The Last Great Event
“If you were one of the half a million music fans who made their way like raggle-taggle gypsies to the Isle of Wight Festival 1970, you will absolutely love this backstage look at a great moment in rock history.”
Ray Connolly, Daily Mail
The Isle of Wight Festival in 1969 famously ‘stole Bob Dylan from Woodstock’ and was the starting point and benchmark for all rock and pop festivals in the UK.
What followed in 1970 was one of the world’s greatest music gatherings of all time, attracting musicians and fans from across the whole musical spectrum. The list of performers is a Who’s Who of the then music élite, who are now legends: Jimi Hendrix, Miles Davis, the Who, Joan Baez, Richie Havens, Joni Mitchell, Procul Harum, the Doors, Leonard Cohen, the Moody Blues, Emerson Lake and Palmer – the list goes on. This was Britain’s ‘Woodstock’ and all on a tiny island off the south coast. It would also be Hendrix’s last major performance – 17 days later he was dead.

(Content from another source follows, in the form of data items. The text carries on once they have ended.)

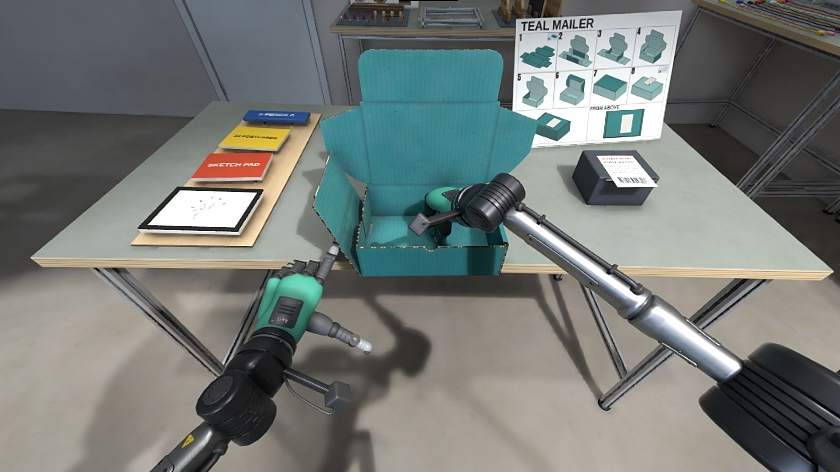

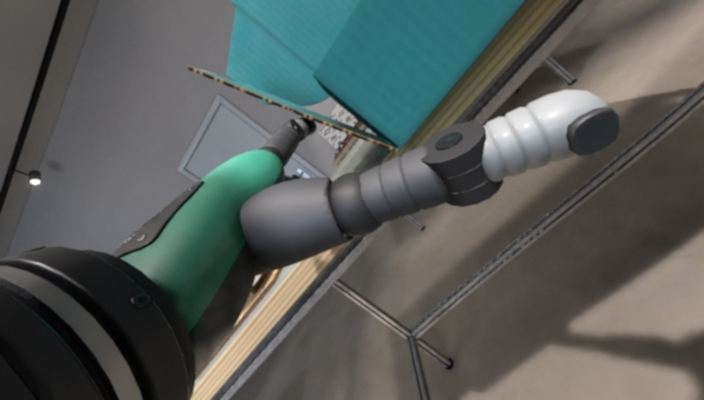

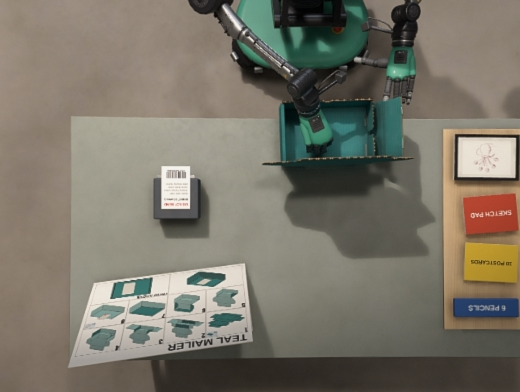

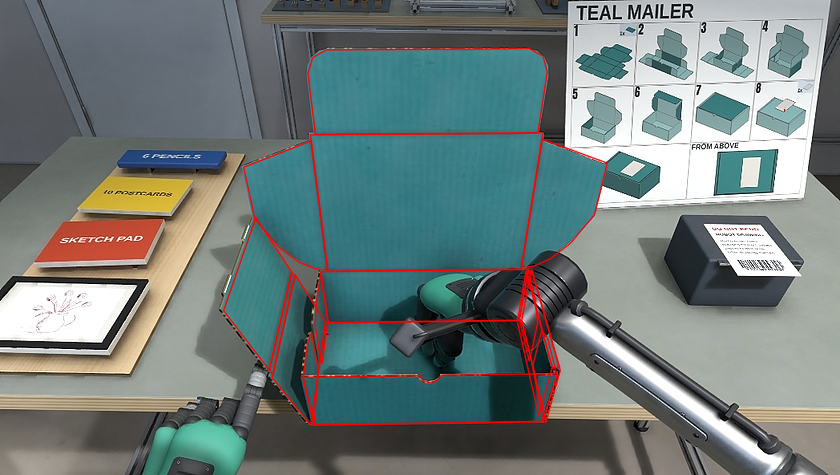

Many remember this festival as a magical, life-changing experience, encapsulating the sixties trip of sex, drugs, rock’n’roll and a political yearning for a better world. But for others, a question looms large over the history: did this final festival help precipitate the end of the dream of an alternative society, or did it reflect the changes already taking effect?
“‘Dear Bob Dylan, please come and sing in our field!’ How two cheeky British public schoolboys bamboozled rock’s greatest stars to play at their very own Woodstock.”
About the author(s):
Ray Foulk & Caroline Foulk
Ray Foulk, now based in Oxford, has fostered many passions since his early days as a promoter. After the dizzy heights of the Isle of Wight Festivals and stadium events in London, the Foulk brothers were head-hunted by the Milton Keynes Development Corporation to help plan the leisure content of their new city. Through this Ray brought the inventor/scientist/designer Buckminster Fuller, to the project, embraced his environmentalism, and eventually trained as an architect himself at the University of Cambridge. Combining design, education and promotion he spent much of the nineties and noughties as an environmental campaigner, and led the ambitious in-schools project, Blue Planet Day, rekindling the satisfaction, and more, that the festivals had brought to his youth. Recent years have been dominated by environmental architecture and writing.
Caroline Foulk has worked with her father, Ray, for many years, researching, writing, and co-promoting the schools environmental project, Blue Planet Day. Recently, together they have completed a screenplay for the cinema about the invention of modern art. Caroline trained and worked as a teacher and lives in Oxford with her husband and three children.